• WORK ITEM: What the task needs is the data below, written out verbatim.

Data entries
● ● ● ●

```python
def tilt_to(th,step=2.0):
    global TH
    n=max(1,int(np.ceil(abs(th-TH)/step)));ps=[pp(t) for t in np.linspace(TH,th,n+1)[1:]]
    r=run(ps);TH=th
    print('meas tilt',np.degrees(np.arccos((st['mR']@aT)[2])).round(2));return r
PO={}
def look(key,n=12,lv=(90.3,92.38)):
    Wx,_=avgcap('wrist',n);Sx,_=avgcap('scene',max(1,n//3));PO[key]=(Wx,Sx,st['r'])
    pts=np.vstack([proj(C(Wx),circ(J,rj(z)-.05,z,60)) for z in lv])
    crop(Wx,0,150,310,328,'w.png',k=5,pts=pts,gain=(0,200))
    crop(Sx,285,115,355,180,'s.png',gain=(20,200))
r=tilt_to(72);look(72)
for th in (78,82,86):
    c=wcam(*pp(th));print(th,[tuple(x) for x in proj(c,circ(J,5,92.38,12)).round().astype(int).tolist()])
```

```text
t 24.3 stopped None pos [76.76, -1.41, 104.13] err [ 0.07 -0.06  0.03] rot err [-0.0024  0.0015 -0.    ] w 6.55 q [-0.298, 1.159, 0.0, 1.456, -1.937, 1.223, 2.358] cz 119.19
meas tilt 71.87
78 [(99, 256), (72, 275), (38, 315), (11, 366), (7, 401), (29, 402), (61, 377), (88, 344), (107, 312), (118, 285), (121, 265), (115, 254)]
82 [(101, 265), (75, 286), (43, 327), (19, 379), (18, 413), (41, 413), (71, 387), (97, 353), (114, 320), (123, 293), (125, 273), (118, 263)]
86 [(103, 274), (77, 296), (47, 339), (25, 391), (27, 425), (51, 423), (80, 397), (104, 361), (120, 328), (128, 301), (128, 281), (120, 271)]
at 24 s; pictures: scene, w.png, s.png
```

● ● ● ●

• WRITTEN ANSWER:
```python
def tilt_to(th,step=2.0):
    global TH
    n=max(1,int(np.ceil(abs(th-TH)/step)));ps=[pp(t) for t in np.linspace(TH,th,n+1)[1:]]
    r=run(ps);TH=th
    print('meas tilt',np.degrees(np.arccos((st['mR']@aT)[2])).round(2));return r
PO={}
def look(key,n=12,lv=(90.3,92.38)):
    Wx,_=avgcap('wrist',n);Sx,_=avgcap('scene',max(1,n//3));PO[key]=(Wx,Sx,st['r'])
    pts=np.vstack([proj(C(Wx),circ(J,rj(z)-.05,z,60)) for z in lv])
    crop(Wx,0,150,310,328,'w.png',k=5,pts=pts,gain=(0,200))
    crop(Sx,285,115,355,180,'s.png',gain=(20,200))
r=tilt_to(72);look(72)
for th in (78,82,86):
    c=wcam(*pp(th));print(th,[tuple(x) for x in proj(c,circ(J,5,92.38,12)).round().astype(int).tolist()])
```

```text
t 24.3 stopped None pos [76.76, -1.41, 104.13] err [ 0.07 -0.06  0.03] rot err [-0.0024  0.0015 -0.    ] w 6.55 q [-0.298, 1.159, 0.0, 1.456, -1.937, 1.223, 2.358] cz 119.19
meas tilt 71.87
78 [(99, 256), (72, 275), (38, 315), (11, 366), (7, 401), (29, 402), (61, 377), (88, 344), (107, 312), (118, 285), (121, 265), (115, 254)]
82 [(101, 265), (75, 286), (43, 327), (19, 379), (18, 413), (41, 413), (71, 387), (97, 353), (114, 320), (123, 293), (125, 273), (118, 263)]
86 [(103, 274), (77, 296), (47, 339), (25, 391), (27, 425), (51, 423), (80, 397), (104, 361), (120, 328), (128, 301), (128, 281), (120, 271)]
at 24 s; pictures: scene, w.png, s.png
```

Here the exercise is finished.